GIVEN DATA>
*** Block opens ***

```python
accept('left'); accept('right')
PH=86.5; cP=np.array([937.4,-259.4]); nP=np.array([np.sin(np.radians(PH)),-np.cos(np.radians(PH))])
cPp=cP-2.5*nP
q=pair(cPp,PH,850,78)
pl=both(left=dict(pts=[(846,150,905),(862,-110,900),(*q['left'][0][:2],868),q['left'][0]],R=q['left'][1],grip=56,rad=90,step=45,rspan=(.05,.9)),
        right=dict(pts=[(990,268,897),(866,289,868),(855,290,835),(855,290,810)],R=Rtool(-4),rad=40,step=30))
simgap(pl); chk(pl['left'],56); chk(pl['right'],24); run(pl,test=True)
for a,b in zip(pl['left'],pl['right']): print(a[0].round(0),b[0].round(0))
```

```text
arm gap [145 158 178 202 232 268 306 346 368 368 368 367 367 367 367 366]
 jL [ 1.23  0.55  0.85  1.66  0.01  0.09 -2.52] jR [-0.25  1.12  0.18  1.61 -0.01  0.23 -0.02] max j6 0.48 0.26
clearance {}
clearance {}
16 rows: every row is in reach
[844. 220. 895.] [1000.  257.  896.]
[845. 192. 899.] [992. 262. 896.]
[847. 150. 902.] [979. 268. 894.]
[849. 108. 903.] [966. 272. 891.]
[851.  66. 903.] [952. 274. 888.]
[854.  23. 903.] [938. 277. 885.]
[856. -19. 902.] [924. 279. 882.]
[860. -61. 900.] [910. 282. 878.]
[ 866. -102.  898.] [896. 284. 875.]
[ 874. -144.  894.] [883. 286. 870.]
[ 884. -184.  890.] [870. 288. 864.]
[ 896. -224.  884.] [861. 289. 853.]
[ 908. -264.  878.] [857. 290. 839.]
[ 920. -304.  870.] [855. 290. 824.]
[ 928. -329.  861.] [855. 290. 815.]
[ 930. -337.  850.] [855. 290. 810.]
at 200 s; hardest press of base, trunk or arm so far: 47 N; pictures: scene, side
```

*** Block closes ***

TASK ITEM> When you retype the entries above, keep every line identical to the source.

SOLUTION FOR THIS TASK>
```python
accept('left'); accept('right')
PH=86.5; cP=np.array([937.4,-259.4]); nP=np.array([np.sin(np.radians(PH)),-np.cos(np.radians(PH))])
cPp=cP-2.5*nP
q=pair(cPp,PH,850,78)
pl=both(left=dict(pts=[(846,150,905),(862,-110,900),(*q['left'][0][:2],868),q['left'][0]],R=q['left'][1],grip=56,rad=90,step=45,rspan=(.05,.9)),
        right=dict(pts=[(990,268,897),(866,289,868),(855,290,835),(855,290,810)],R=Rtool(-4),rad=40,step=30))
simgap(pl); chk(pl['left'],56); chk(pl['right'],24); run(pl,test=True)
for a,b in zip(pl['left'],pl['right']): print(a[0].round(0),b[0].round(0))
```

```text
arm gap [145 158 178 202 232 268 306 346 368 368 368 367 367 367 367 366]
 jL [ 1.23  0.55  0.85  1.66  0.01  0.09 -2.52] jR [-0.25  1.12  0.18  1.61 -0.01  0.23 -0.02] max j6 0.48 0.26
clearance {}
clearance {}
16 rows: every row is in reach
[844. 220. 895.] [1000.  257.  896.]
[845. 192. 899.] [992. 262. 896.]
[847. 150. 902.] [979. 268. 894.]
[849. 108. 903.] [966. 272. 891.]
[851.  66. 903.] [952. 274. 888.]
[854.  23. 903.] [938. 277. 885.]
[856. -19. 902.] [924. 279. 882.]
[860. -61. 900.] [910. 282. 878.]
[ 866. -102.  898.] [896. 284. 875.]
[ 874. -144.  894.] [883. 286. 870.]
[ 884. -184.  890.] [870. 288. 864.]
[ 896. -224.  884.] [861. 289. 853.]
[ 908. -264.  878.] [857. 290. 839.]
[ 920. -304.  870.] [855. 290. 824.]
[ 928. -329.  861.] [855. 290. 815.]
[ 930. -337.  850.] [855. 290. 810.]
at 200 s; hardest press of base, trunk or arm so far: 47 N; pictures: scene, side
```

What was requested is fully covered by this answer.